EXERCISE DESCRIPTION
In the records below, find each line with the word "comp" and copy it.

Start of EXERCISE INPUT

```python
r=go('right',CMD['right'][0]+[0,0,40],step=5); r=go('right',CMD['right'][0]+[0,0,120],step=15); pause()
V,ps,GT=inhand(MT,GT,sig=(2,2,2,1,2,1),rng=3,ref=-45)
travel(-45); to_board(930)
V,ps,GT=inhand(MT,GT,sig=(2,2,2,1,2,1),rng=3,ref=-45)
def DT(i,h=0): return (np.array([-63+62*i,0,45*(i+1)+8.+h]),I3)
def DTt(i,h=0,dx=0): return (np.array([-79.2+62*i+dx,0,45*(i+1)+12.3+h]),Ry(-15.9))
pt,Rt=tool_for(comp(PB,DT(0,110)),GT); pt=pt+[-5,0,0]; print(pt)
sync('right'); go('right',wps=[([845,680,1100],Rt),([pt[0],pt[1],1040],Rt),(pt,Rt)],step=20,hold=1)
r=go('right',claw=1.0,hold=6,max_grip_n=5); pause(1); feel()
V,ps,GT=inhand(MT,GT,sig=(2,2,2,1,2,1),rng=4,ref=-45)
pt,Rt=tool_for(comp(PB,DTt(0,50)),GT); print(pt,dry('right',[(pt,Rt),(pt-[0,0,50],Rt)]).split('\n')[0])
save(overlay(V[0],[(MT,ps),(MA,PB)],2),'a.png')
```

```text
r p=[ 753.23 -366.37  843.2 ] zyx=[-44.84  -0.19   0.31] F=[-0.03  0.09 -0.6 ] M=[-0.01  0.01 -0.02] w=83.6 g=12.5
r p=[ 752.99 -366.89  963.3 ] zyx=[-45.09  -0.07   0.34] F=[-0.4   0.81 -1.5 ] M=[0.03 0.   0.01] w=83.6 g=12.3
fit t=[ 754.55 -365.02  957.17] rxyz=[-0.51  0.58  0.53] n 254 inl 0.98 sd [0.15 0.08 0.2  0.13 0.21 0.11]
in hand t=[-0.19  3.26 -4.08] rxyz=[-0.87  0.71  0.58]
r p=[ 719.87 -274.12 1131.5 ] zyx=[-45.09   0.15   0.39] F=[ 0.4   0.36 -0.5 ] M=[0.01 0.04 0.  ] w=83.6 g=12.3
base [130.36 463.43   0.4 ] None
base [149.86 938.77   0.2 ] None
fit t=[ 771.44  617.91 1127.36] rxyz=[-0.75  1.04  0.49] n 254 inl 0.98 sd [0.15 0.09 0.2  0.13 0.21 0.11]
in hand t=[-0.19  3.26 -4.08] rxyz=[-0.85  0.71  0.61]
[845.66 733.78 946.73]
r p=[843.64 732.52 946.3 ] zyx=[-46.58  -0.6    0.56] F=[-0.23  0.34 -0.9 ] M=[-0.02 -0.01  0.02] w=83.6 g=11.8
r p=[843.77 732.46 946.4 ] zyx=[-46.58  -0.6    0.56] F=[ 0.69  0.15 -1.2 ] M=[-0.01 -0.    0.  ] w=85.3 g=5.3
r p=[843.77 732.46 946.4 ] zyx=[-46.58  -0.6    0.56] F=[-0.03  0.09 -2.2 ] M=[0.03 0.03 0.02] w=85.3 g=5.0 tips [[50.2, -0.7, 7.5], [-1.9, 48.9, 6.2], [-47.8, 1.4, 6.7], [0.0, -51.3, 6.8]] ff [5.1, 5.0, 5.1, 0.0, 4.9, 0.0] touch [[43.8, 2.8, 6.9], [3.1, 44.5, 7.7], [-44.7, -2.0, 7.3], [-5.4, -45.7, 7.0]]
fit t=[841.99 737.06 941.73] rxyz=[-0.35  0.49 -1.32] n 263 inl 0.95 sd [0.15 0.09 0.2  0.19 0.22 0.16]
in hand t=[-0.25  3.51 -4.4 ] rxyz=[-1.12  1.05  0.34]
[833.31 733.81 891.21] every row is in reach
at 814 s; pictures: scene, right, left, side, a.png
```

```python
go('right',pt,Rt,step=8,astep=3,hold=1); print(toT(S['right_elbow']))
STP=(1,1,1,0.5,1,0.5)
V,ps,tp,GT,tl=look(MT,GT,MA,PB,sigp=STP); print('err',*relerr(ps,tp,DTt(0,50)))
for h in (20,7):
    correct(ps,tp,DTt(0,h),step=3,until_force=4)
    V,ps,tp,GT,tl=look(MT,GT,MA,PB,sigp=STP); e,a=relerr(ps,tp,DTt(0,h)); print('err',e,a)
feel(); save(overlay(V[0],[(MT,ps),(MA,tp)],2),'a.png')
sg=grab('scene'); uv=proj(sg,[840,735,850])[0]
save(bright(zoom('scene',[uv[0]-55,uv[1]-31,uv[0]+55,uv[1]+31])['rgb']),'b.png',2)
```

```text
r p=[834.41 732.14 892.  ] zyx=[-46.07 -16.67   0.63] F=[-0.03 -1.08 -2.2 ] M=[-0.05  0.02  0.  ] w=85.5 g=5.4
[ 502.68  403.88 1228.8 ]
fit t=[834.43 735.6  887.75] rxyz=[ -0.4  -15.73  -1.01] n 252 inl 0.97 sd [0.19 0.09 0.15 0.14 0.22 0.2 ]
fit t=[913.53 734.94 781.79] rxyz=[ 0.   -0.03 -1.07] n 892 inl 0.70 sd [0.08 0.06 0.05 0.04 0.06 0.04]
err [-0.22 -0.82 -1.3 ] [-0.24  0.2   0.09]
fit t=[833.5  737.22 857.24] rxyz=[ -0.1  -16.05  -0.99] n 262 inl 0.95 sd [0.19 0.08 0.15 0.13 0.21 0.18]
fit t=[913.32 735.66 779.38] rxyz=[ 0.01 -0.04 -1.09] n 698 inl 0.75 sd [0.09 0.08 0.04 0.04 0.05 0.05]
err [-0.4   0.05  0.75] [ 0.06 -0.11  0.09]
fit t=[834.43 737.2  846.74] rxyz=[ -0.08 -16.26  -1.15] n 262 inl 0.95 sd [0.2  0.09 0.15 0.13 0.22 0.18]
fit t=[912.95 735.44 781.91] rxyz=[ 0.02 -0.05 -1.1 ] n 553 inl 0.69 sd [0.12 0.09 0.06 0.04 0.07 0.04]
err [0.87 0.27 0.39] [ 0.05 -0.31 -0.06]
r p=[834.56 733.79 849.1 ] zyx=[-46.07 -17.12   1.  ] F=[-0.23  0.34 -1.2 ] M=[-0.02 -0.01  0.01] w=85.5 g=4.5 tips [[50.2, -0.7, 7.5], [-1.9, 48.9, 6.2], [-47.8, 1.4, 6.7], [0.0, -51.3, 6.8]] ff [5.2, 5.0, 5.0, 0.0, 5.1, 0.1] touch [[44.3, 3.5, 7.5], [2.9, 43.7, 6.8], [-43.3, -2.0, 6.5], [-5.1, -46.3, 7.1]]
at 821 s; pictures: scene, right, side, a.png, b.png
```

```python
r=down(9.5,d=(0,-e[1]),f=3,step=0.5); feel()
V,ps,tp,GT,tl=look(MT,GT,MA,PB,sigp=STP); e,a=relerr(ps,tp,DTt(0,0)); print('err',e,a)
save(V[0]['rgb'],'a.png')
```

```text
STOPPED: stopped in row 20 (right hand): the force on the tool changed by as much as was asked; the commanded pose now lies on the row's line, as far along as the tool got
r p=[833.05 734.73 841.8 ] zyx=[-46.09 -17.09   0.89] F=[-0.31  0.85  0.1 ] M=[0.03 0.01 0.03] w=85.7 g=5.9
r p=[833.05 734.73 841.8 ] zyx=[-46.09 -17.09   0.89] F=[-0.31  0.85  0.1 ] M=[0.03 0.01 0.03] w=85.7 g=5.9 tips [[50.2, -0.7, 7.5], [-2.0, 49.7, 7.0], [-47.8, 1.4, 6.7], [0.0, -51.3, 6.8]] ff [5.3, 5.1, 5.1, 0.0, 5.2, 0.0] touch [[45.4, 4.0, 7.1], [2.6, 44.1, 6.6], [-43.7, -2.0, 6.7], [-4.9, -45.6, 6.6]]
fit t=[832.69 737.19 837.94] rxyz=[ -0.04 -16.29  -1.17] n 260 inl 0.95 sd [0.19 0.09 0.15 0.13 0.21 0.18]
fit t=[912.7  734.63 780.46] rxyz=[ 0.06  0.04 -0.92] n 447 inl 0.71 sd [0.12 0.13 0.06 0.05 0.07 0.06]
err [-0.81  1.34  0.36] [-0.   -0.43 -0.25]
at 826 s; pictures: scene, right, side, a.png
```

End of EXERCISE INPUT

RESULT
pt,Rt=tool_for(comp(PB,DT(0,110)),GT); pt=pt+[-5,0,0]; print(pt)
pt,Rt=tool_for(comp(PB,DTt(0,50)),GT); print(pt,dry('right',[(pt,Rt),(pt-[0,0,50],Rt)]).split('\n')[0])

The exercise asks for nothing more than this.